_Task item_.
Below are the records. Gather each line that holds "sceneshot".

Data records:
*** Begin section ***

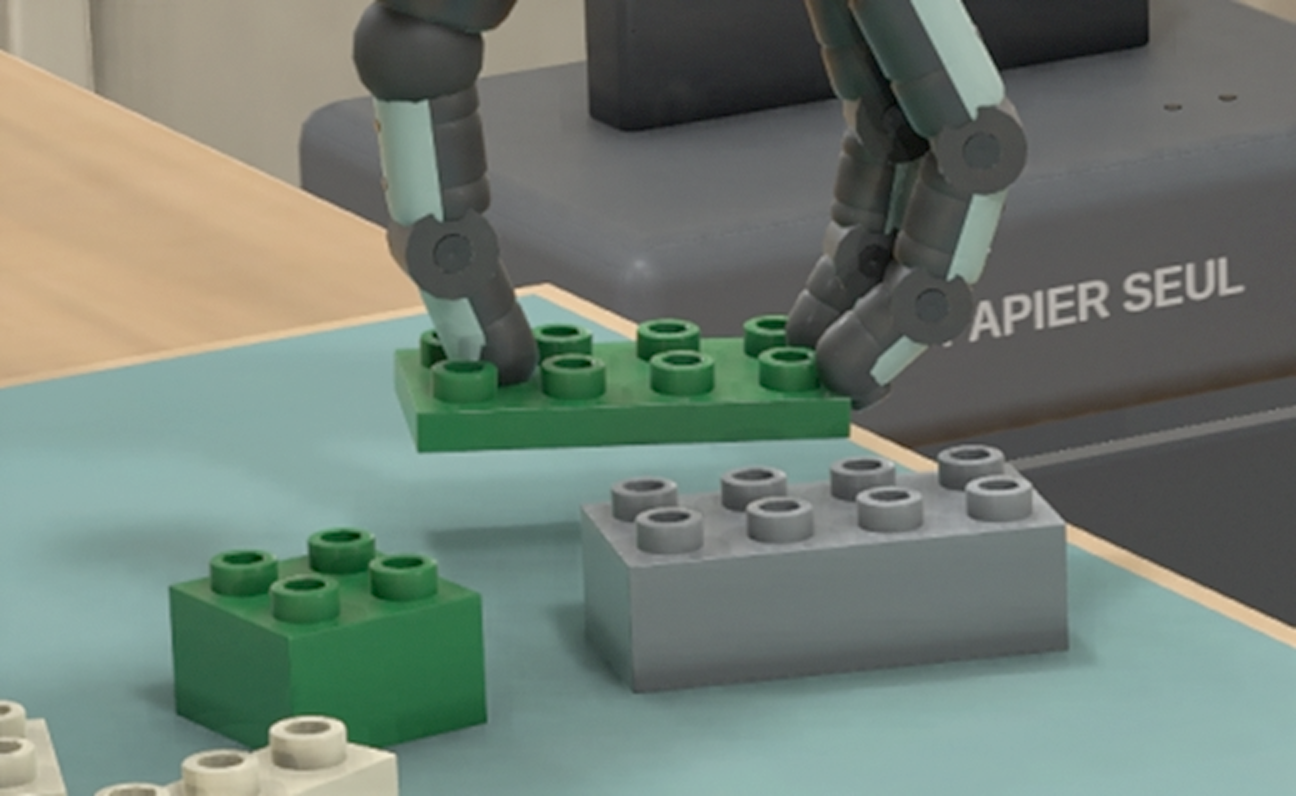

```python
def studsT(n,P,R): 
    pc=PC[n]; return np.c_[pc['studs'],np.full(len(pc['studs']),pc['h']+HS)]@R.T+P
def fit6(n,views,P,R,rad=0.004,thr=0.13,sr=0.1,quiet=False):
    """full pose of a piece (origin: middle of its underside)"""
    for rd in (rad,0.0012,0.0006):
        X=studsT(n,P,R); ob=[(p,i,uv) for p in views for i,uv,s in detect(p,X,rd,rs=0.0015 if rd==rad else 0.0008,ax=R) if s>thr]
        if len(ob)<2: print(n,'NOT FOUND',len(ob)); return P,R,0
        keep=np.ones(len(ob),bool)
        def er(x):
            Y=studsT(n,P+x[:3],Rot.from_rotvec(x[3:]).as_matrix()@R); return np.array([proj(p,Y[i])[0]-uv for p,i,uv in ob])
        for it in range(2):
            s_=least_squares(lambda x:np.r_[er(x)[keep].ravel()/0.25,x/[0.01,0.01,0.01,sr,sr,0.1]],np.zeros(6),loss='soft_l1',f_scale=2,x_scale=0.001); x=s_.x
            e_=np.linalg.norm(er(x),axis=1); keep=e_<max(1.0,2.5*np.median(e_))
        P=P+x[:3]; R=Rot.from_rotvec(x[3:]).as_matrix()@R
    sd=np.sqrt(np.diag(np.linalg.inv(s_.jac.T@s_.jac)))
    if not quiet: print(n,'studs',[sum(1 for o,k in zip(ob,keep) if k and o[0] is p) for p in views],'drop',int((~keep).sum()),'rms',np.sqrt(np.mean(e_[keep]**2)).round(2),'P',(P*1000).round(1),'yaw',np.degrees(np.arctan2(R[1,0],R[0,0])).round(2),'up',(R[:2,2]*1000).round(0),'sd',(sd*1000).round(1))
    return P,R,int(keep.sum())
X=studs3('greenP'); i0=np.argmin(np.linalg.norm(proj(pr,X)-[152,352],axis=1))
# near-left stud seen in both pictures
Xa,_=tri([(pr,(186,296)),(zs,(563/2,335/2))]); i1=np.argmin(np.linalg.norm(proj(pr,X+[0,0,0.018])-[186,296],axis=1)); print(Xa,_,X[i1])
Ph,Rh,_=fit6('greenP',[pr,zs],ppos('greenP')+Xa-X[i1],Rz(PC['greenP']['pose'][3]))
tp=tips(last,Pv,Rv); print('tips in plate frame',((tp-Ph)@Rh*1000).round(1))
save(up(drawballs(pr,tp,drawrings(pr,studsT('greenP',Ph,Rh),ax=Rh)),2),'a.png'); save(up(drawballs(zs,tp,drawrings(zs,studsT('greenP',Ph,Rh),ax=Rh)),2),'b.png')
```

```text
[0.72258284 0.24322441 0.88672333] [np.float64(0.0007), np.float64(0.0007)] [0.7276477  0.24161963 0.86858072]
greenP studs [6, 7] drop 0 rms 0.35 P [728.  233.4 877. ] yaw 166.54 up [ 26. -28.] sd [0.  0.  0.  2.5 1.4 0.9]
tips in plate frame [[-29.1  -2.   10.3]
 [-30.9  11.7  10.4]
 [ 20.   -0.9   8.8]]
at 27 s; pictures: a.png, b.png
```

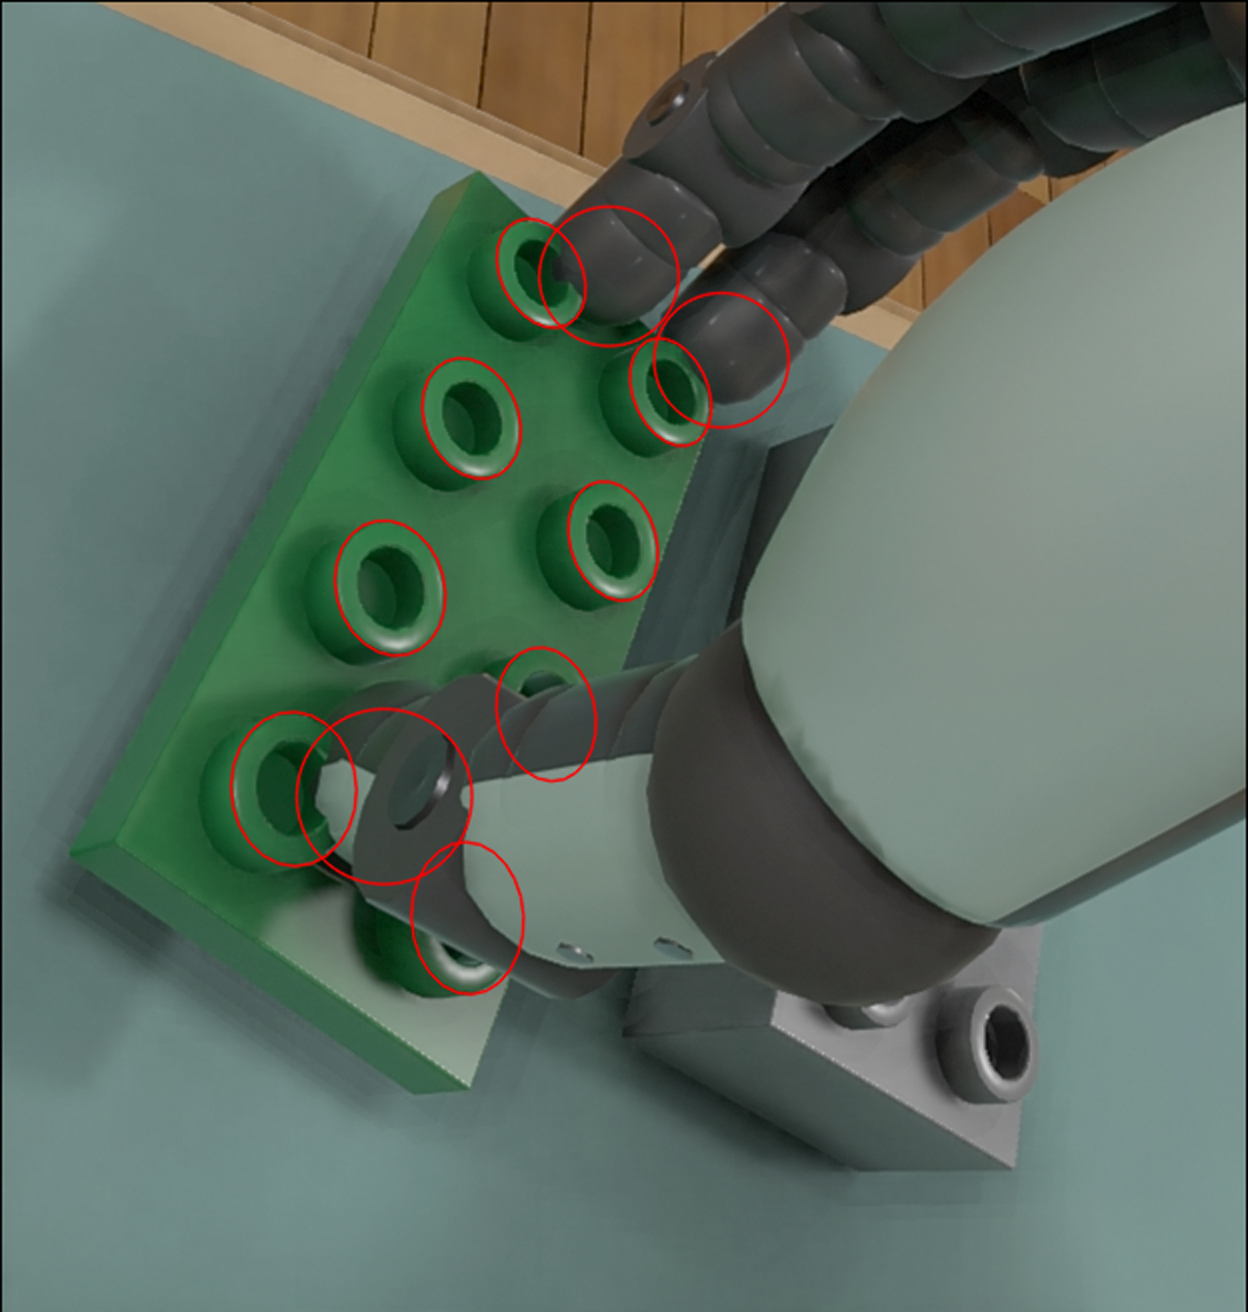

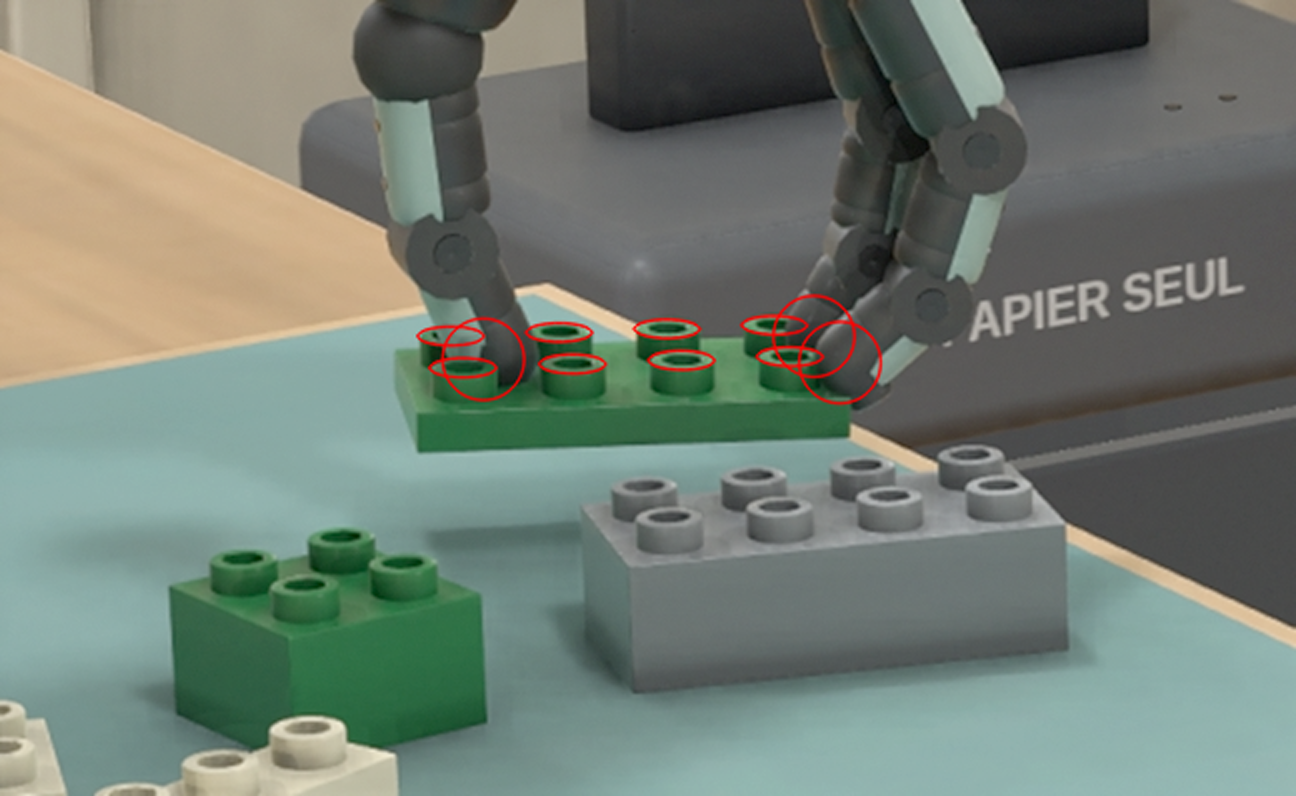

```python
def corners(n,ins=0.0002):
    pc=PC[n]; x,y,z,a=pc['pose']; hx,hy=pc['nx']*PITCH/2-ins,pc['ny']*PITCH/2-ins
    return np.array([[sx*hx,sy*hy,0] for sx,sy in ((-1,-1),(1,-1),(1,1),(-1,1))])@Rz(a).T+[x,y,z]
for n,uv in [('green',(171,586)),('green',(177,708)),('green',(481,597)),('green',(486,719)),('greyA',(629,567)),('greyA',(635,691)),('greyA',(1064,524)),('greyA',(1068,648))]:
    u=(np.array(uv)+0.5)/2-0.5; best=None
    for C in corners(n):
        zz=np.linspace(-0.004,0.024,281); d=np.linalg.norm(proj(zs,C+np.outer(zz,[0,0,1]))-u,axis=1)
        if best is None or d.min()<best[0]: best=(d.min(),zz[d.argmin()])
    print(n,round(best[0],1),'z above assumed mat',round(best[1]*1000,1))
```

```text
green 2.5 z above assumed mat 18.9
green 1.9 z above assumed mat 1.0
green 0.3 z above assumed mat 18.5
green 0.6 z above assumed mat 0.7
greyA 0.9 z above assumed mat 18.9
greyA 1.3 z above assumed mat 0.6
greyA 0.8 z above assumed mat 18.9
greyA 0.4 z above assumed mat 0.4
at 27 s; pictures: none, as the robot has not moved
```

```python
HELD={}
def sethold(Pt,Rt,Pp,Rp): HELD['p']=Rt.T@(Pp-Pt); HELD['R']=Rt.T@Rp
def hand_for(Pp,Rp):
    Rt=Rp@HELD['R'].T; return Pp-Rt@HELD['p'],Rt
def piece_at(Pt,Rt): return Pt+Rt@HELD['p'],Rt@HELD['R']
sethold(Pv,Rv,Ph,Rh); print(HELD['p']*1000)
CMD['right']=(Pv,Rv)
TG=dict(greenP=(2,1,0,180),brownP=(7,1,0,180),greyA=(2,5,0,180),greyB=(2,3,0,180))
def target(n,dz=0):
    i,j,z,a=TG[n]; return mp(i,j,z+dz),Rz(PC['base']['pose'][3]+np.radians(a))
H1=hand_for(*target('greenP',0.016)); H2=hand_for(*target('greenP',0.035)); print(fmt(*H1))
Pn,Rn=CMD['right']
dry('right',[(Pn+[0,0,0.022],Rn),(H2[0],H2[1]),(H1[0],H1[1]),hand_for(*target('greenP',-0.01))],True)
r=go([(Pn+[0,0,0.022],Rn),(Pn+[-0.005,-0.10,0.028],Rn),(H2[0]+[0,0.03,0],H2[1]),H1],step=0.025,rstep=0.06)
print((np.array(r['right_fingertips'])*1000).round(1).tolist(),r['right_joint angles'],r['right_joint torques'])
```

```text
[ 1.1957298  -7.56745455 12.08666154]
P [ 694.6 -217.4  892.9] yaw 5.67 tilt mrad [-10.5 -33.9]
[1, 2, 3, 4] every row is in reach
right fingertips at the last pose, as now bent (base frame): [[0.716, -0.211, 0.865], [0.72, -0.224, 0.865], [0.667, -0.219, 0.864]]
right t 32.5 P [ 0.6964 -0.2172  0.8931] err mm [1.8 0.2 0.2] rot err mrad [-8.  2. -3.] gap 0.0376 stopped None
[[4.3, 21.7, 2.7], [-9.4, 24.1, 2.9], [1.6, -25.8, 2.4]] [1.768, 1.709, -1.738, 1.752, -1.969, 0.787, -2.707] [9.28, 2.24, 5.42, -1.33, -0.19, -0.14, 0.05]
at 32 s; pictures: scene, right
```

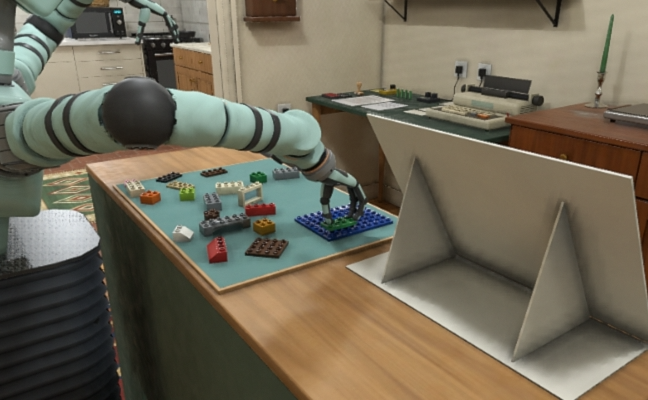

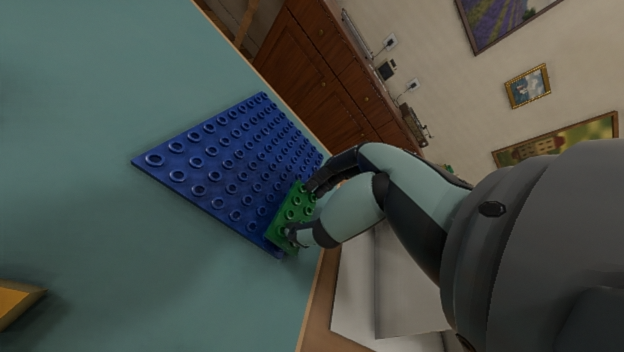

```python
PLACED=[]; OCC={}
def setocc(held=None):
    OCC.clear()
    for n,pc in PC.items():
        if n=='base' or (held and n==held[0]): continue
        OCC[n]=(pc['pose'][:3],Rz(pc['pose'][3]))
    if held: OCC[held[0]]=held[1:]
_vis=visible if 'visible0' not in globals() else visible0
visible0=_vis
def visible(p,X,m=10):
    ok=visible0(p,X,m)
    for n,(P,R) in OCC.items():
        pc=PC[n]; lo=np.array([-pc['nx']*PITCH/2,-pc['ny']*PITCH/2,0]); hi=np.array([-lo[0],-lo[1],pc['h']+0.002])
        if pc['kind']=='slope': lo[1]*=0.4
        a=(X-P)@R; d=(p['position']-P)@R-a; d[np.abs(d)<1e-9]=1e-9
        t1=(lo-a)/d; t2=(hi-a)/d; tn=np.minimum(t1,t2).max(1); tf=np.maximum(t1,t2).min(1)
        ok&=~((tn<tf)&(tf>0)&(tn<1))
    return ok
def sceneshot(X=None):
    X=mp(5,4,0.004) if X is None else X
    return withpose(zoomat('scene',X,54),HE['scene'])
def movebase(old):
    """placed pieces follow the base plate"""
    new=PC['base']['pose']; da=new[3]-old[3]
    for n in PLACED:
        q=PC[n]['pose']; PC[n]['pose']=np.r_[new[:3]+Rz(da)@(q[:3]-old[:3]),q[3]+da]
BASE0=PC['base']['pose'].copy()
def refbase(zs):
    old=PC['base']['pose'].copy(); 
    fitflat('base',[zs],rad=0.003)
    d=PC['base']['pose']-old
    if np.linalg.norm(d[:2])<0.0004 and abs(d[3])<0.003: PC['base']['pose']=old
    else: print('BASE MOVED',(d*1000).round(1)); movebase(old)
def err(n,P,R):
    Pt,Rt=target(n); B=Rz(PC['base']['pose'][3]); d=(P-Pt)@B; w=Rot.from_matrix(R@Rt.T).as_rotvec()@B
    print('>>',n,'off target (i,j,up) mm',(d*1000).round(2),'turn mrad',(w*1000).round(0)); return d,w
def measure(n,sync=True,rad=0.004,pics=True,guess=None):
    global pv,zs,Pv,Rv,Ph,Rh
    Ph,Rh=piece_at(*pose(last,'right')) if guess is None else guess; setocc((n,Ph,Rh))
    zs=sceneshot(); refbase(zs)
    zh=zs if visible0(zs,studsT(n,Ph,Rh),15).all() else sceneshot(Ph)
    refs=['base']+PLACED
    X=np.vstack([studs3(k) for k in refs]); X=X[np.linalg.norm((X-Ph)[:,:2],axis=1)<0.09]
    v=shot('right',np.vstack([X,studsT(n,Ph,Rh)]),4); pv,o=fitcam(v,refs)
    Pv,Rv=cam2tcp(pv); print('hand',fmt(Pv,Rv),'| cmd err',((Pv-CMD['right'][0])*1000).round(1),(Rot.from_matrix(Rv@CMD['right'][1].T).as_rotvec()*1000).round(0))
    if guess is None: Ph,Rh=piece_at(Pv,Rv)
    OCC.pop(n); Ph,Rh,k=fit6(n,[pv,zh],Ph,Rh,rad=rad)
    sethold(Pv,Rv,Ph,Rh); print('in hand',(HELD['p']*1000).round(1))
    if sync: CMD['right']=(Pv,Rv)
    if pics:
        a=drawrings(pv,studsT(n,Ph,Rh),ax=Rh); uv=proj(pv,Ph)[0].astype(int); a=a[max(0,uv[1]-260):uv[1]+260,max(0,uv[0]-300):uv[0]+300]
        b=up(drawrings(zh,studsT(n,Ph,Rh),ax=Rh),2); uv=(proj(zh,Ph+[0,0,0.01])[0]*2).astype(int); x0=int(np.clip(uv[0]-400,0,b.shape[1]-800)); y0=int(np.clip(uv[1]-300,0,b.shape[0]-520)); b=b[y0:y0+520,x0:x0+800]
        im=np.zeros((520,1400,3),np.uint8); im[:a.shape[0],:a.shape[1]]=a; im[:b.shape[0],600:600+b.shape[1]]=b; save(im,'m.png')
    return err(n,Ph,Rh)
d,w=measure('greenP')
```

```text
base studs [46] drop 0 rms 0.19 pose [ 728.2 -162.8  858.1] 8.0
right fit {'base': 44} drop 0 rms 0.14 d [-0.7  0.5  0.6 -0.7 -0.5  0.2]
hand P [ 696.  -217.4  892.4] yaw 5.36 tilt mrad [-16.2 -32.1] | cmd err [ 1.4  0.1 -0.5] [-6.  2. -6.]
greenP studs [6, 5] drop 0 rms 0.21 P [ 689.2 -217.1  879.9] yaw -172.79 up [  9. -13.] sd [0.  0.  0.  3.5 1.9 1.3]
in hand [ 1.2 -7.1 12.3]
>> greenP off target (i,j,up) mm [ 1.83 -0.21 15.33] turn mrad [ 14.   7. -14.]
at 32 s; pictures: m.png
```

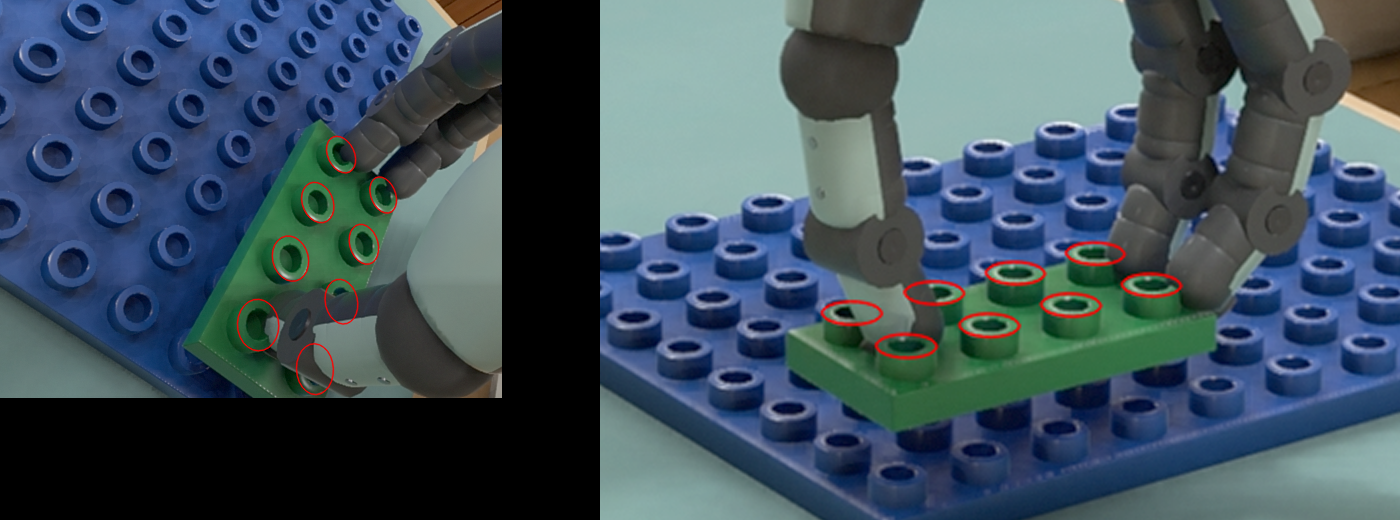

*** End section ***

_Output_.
def sceneshot(X=None):
    zs=sceneshot(); refbase(zs)
    zh=zs if visible0(zs,studsT(n,Ph,Rh),15).all() else sceneshot(Ph)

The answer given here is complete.